On the accession of Pope Pius VI, Antinori was put in charge of an important excavation in the church of San Rocco, near the Mausoleum of Augustus, which revealed a large red obelisk of granite. He also worked on the Piazza del Quirinale, rotating the Horse Tamers statues (originally parallel to each other) and placing the obelisk from S. Rocco between them using powerful winches and mechanisms. In 1787–89 he raised the Sallustian and in 1790–1792 that at the Piazza Montecitorio (which is still, in his honour, inscribed 'IOAN. ANTINORIO CAMERTE ARCHIT.’. ANTINORIO CAMERTE ARCHIT). In 1790–91 Antinori drew a proposal for the Palazzo Braschi for Luigi Braschi Onesti, nephew of Pius VI - other projects was presented by Giuseppe Barberi, Melchiorre Passalacqua, Giuseppe Valadier and Cosimo Morelli, who obtained the commission.

Giovanni Antinori died in Rome, whilst still directing the works at Piazza Montecitorio, which were completed by his assistant Pasquale Belli (1752–1833). He was buried in the Church of S. Venanzio dei Camerti. In 1929 that church was demolished to make way for gardens and public spaces around the Vittorio Emmanuele Monument and, despite requests from the local government of Camerino, it proved impossible to find and save Antinori's mortal remains before demolition. His wife was buried in the church of S. Antonio dei Portoghesi, always in Rome.

== Sources ==
- A. Ricci, Memorie storiche delle Arti e degli Artisti della Marca di Ancona, II, Macerata 1834.
- L. Mariani, "Joannes Antinori, Camers", in L’Appennino XVIII, 24, 20 giugno 1893.
- P. Savini, "Antinori Giovanni", in: Storia della città di Camerino, p. 240, Camerino 1895.

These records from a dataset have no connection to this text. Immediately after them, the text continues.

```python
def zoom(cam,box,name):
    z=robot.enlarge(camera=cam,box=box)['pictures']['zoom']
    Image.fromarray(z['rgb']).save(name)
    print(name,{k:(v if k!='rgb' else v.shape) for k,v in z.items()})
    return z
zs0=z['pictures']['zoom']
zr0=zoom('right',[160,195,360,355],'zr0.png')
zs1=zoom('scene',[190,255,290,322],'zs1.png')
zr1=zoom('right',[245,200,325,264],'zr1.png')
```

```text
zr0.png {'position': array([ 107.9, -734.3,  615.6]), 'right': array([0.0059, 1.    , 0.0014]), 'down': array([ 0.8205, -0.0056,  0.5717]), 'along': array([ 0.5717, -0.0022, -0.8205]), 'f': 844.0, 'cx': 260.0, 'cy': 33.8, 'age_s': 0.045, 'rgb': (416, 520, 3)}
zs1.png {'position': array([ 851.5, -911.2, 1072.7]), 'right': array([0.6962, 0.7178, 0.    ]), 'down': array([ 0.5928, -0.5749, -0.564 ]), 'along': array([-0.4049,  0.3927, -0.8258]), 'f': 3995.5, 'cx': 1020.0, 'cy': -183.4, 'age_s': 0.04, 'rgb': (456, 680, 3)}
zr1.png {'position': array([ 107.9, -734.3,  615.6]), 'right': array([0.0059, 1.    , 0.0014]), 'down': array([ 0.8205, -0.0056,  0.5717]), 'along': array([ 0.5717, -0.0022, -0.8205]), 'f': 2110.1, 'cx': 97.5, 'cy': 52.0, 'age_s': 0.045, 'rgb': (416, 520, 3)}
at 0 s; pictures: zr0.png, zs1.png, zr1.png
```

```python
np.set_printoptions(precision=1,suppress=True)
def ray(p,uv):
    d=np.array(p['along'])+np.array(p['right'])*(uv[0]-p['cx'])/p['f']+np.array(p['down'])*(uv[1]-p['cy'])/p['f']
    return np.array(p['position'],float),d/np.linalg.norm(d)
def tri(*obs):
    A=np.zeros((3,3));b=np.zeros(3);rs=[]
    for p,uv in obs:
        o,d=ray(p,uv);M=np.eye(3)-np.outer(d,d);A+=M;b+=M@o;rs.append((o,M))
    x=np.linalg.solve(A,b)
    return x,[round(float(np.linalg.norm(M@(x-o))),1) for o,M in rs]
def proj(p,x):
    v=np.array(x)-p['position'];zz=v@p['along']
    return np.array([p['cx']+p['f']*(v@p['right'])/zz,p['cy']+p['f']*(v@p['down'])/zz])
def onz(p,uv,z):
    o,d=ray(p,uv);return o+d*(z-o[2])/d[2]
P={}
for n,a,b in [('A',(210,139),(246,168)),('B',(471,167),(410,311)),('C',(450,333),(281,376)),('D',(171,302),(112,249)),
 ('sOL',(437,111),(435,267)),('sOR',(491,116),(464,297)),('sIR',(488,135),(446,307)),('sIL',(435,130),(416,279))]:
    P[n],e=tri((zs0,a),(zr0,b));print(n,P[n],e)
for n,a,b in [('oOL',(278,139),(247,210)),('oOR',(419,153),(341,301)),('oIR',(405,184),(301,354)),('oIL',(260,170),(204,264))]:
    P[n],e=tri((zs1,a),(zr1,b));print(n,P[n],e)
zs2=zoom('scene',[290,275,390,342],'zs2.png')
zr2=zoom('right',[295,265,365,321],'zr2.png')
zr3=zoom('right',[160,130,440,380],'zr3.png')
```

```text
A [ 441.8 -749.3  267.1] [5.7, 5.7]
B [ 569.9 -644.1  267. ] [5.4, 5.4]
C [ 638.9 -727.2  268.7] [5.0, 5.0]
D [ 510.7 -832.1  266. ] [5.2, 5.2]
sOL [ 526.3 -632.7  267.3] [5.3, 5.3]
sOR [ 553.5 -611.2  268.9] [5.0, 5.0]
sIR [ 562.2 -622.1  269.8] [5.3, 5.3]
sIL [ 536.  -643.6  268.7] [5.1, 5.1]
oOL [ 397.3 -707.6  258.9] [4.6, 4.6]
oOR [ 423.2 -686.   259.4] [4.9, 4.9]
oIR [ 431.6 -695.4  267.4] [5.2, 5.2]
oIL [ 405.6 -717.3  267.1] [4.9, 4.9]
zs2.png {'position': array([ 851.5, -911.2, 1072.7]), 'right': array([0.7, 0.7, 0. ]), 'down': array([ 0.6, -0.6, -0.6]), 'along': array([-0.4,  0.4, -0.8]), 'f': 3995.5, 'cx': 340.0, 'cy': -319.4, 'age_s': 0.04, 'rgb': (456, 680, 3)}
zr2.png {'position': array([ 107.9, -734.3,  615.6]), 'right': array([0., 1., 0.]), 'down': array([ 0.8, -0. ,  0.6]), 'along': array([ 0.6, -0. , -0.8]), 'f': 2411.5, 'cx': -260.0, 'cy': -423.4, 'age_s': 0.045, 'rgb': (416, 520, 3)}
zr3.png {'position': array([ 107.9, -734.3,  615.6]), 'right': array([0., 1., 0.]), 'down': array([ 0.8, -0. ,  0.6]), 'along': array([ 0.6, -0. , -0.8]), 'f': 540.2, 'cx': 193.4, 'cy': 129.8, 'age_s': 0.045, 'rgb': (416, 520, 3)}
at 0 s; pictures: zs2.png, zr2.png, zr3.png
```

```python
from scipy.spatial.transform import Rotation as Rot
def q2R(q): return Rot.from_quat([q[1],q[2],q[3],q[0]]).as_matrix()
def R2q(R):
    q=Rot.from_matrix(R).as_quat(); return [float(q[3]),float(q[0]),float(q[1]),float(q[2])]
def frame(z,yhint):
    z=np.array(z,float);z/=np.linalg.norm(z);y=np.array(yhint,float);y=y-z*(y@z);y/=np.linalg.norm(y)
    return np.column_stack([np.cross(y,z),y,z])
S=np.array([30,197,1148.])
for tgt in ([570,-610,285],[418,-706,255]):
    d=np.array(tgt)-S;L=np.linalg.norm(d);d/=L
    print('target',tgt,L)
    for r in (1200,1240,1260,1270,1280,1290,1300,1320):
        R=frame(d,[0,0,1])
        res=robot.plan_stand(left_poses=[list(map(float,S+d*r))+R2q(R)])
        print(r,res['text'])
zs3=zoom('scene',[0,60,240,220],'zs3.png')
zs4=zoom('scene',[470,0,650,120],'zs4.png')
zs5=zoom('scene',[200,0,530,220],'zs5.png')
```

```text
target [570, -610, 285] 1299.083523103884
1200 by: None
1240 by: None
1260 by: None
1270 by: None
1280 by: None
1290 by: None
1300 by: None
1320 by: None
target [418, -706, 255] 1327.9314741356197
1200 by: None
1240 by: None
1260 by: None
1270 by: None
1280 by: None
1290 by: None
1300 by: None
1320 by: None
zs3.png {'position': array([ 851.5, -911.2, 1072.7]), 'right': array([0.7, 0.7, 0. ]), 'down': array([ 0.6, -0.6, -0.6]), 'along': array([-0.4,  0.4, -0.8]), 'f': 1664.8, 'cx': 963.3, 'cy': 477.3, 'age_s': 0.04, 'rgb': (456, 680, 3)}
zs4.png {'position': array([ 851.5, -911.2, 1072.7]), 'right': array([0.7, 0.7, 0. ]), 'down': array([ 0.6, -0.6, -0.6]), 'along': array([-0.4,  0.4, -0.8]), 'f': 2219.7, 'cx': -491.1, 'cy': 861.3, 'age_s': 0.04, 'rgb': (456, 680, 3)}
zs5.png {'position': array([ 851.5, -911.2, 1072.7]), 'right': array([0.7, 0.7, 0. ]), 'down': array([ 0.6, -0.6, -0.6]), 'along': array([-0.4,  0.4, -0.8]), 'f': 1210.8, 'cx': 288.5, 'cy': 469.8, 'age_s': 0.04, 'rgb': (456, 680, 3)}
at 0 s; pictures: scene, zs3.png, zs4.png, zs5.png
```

- L. Bianchi, "Disegni di Ferdinando Fuga e di altri architetti del Settecento", exhibition catalogue, Rome 1955, pp. 95–97.
- P. Barocchi, "Antinori Giovanni" in: Dizionario Biografico degli Italiani, volume III, Rome 1961.
- E. Kieven, "Antinori Giovanni" in: McMillan’s Encyclopedia of Architects, I, pp. 87–88.
- C. D'Onofrio, Gli obelischi di Roma, Rome, 1965, pp. 256–91.
- A.M. Corbo, "L’attività romana e il testamento di Giovanni Antinori architetto di Pio VI", in L’arte 17, 1972, pp. 133–146.
- P. Marconi - A. Cipriani - E. Valeriani, I disegni di architettura dell’Archivio storico dell’Accademia di San Luca, volume 1, Rome 1974, diss. 515–518.
- G. Caradante, Il palazzo Doria Pamphili, Milan, 1975.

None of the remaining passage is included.